Bowen, Richard. “Vivo Pathophysiology .” Physiology of Taste, Colorado State, 2008. www.vivo.colostate.edu/hbooks/pathphys/digestion/pregastric/taste.html.
Murray, Marjorie A. “Our Chemical Senses: 2. Taste.” Experiment: How Taste and Smell Work Together, 2010. faculty.washington.edu/chudler/taste.html.
Peng Y, Gillis-Smith S, Jin H, Tränkner D, Ryba NJ, Zuker CS. Sweet and bitter taste in the brain of awake behaving animals. Nature. 2015 Nov 26;527(7579):512-5. doi: 10.1038/nature15763. Epub 2015 Nov 18. PMID: 26580015; PMCID: PMC4712381.
Hi Andrea! This was really wonderfully written with great detail. I think it was great how you introduced the blog post with more common ideas that people would know. This helped set a foundation for the rest of your post. An area of improvement would be trying to make it a bit easier to follow. There were a lot of specific terms and vocabulary that was necessary to understand this piece and you generally did a good job of explaining it. I did, however, get lost a bit with the new terms and ways the signals are sent to the brain and how they are received. I’m not sure if it is just me who doesn’t understand it well, but overall you did a great job with this blog post 🙂 !

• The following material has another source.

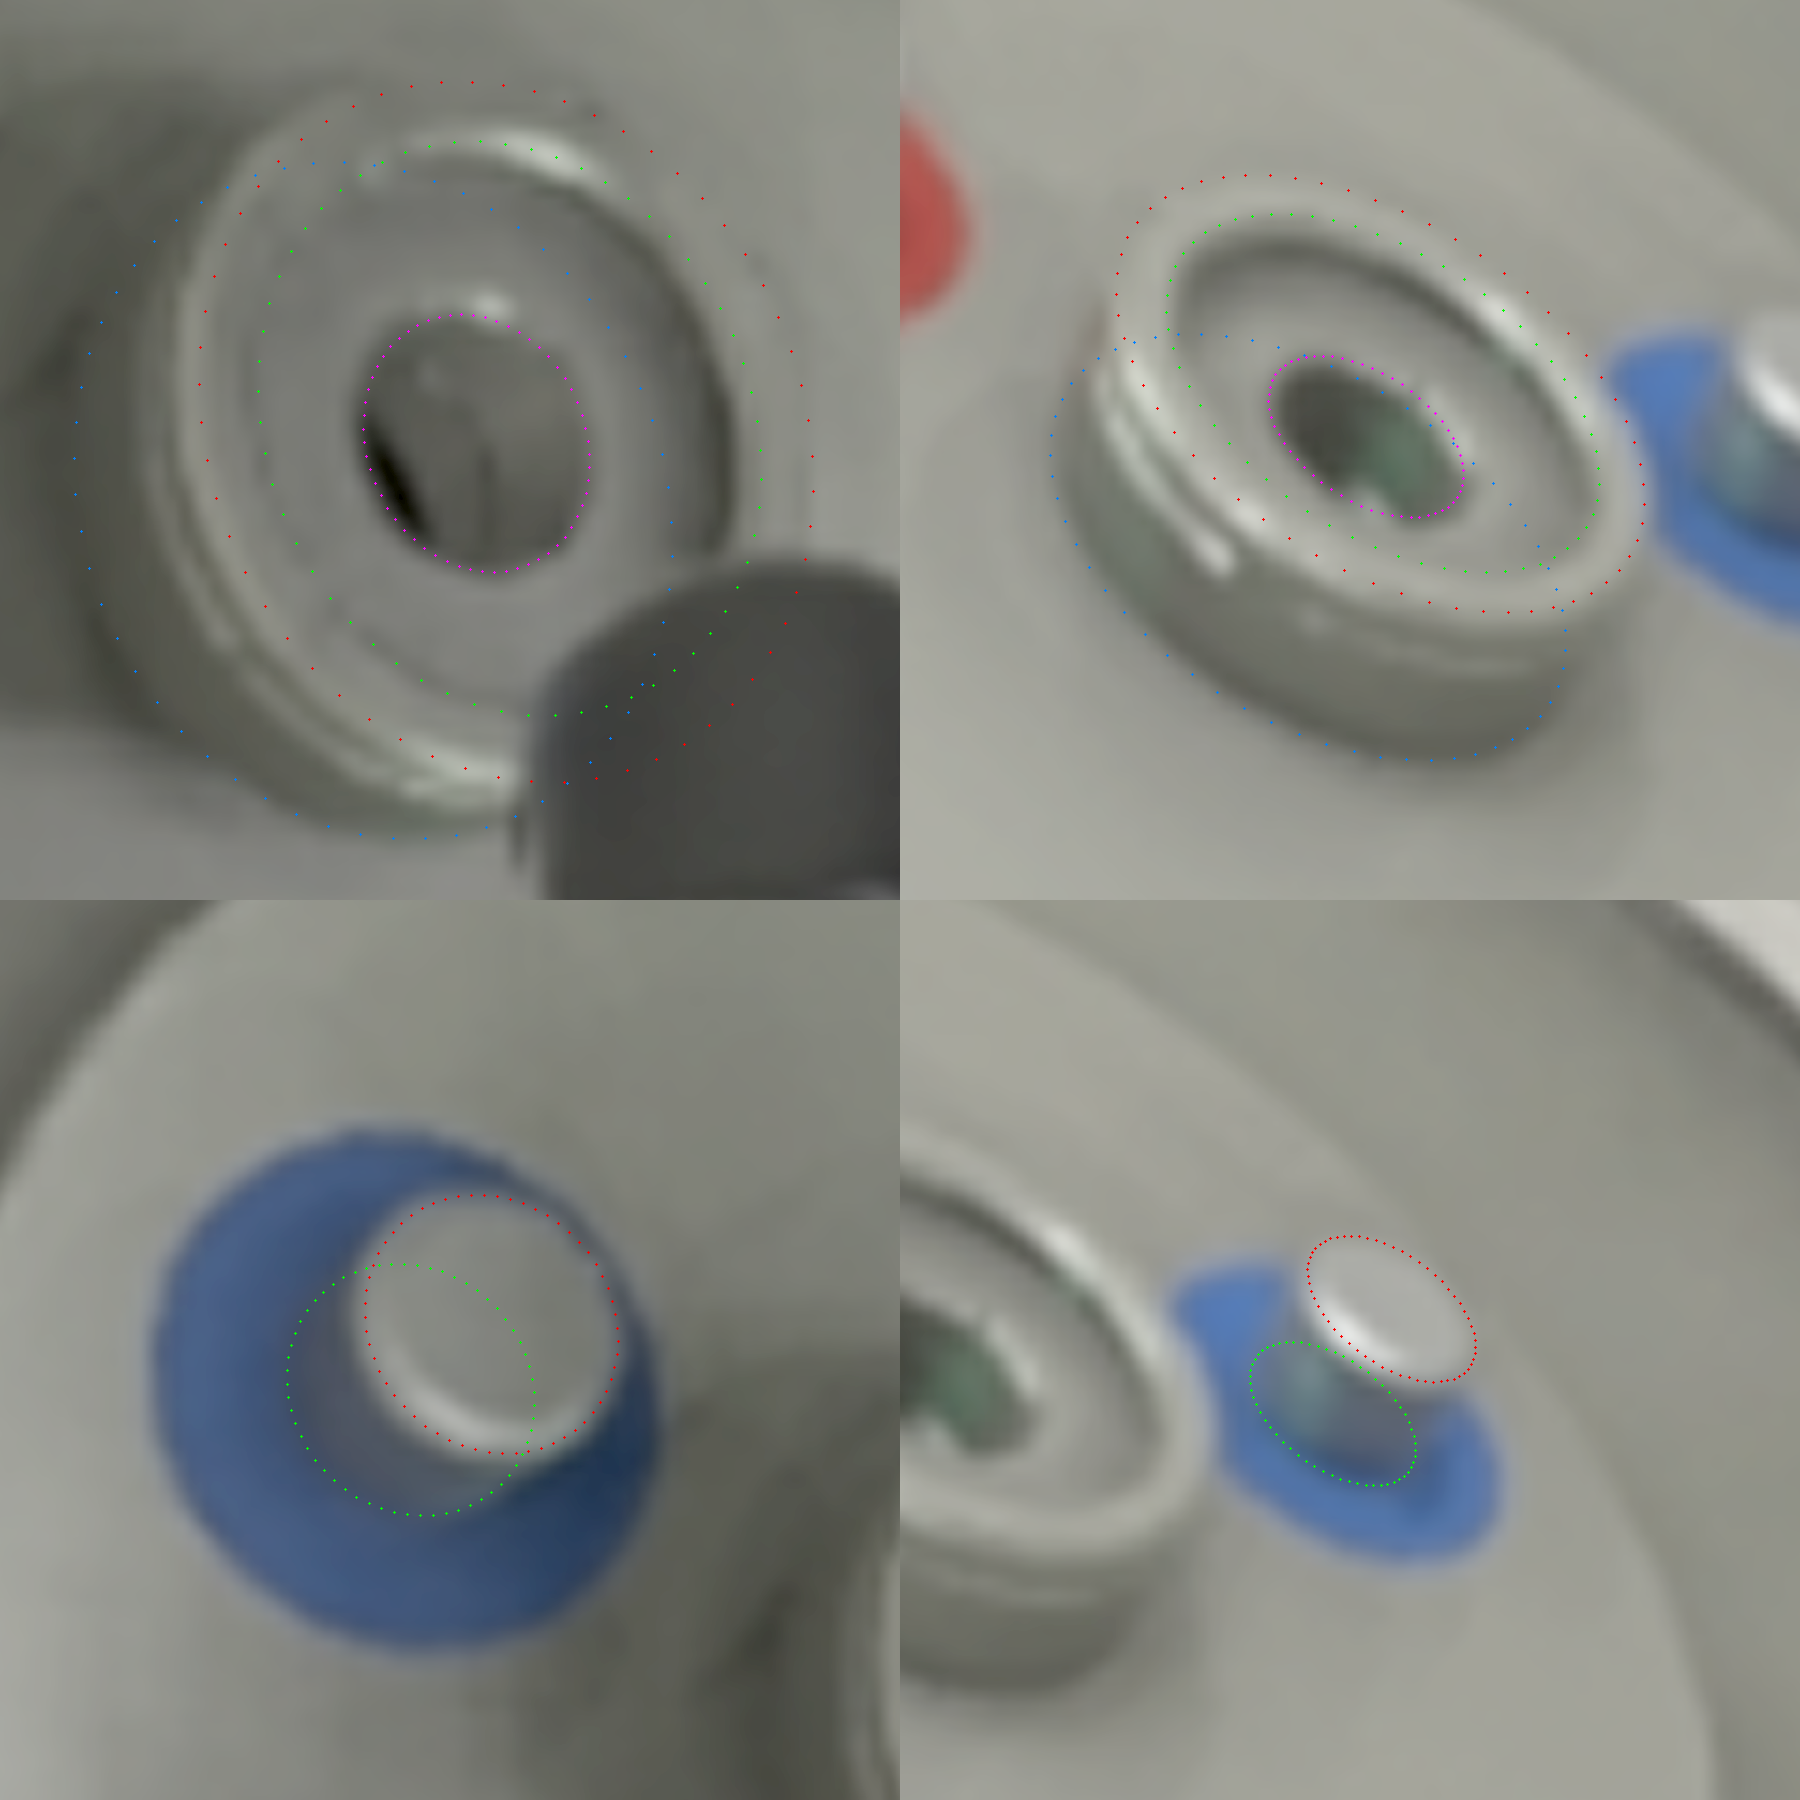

I really loved your post and I think is so detailed but easy to follow! I’ve met a couple of people who completely impaired their taste. and one of them was actually because she lost her olfactory nerve and couldn’t get her taste to be the same. it was very interesting to understand the path to be able to taste and see what might be affected for my friends. Also, it looks like you did an amazing job with the milk bread!